Practical checklist for AI‑touching submissions
When AI has been used in preparing written advocacy or significant correspondence to the court, consider building these steps into your routine.
-
Clean research record
- Maintain a short note of which tools you used and for what (orientation, summarisation, drafting).
- Keep a separate list of every authority you actually rely on, with where and how you verified it.
-
Manual review of each authority
- Read the full text of key cases.
- Confirm that the proposition you cite is genuinely supported, and not overstated by an AI‑generated summary.
-
Plain‑language explanation of the law
- Use AI to help make explanations clearer, but sense‑check that no nuance has been flattened or misrepresented.
- Pay particular attention to limitations and exceptions: are they still accurately captured?
-
Disclosure to the court (if appropriate)
- If a court issues specific guidance on disclosure of AI use in documents, follow it carefully.
- Even where there is no formal requirement, you may choose to explain in broad terms that certain summaries were AI‑assisted but all authorities were independently verified.
-
Internal sign‑off
- For important or novel matters, consider a short internal checklist before filing, covering verification completed, key risks considered and any AI‑related issues noted.
Talking to clients about AI and judgments
Clients are increasingly hearing that “AI will tell the judge what to do” or that they can “plug the case into a system and get the likely outcome”.
It helps to set expectations clearly.
- AI can help with understanding trends and surfacing arguments, but no system can guarantee how a particular judge will decide a real case.
- The court’s reasoning is constrained by the evidence and arguments properly before it, not by what an algorithm says is likely.
- Your own use of AI is about making your work more efficient and thorough, not outsourcing judgment.
Being transparent about these limits both manages risk and, in many cases, reassures clients that you are using technology thoughtfully rather than blindly.

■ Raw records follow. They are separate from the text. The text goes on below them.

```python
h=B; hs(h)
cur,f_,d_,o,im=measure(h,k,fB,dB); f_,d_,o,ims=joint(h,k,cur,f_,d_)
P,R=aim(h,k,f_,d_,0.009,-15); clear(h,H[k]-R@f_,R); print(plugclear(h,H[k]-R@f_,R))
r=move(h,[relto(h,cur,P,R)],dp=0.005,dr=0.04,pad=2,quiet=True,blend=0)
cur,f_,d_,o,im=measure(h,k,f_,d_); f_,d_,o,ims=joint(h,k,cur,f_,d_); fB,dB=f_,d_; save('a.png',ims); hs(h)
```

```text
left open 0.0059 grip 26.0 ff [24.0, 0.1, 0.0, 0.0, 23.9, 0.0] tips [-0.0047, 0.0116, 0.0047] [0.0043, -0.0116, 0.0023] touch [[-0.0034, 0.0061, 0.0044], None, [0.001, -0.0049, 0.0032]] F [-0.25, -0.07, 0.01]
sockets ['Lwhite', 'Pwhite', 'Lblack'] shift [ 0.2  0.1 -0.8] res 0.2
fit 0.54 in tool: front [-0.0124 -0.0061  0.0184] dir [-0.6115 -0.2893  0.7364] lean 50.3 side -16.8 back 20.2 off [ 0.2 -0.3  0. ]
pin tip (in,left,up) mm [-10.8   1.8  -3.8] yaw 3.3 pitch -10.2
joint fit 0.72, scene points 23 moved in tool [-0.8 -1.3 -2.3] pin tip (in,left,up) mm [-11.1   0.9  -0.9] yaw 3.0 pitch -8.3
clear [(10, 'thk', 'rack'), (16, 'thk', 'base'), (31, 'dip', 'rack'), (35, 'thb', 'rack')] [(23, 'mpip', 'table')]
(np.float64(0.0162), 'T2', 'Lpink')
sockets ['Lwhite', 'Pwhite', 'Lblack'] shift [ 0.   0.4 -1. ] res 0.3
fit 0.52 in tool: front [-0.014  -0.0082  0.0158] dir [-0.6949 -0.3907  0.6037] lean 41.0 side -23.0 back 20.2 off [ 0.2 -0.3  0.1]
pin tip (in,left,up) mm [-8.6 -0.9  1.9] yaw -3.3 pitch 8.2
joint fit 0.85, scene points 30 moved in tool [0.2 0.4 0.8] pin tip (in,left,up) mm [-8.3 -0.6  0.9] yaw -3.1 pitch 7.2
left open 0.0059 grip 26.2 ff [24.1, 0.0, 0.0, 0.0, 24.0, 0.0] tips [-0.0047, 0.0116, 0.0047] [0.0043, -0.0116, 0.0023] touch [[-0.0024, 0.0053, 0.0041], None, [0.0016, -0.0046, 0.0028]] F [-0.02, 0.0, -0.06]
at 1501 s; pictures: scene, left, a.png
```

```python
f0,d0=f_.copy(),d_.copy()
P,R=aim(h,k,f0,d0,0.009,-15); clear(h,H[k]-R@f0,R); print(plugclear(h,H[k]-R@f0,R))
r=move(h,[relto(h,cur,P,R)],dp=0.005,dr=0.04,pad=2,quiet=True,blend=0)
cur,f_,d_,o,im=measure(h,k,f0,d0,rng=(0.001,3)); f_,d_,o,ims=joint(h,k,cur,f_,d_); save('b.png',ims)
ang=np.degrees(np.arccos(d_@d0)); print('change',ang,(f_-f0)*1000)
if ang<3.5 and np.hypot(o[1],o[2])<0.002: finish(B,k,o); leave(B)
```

How this connects back to your internal AI strategy
Thinking about AI in judgments naturally feeds back into how you design your internal workflows.
- Research processes should make it easy to track authorities and verification, not just paste AI output into advice.
- Case management and document systems should support audit trails for AI‑assisted drafting.
- Training should include the court’s perspective on AI, not just productivity tips for fee‑earners.
That way, if and when guidance from the judiciary becomes more specific, you will already be close to compliance rather than scrambling to retrofit controls.
This article is general information for practitioners — not legal advice.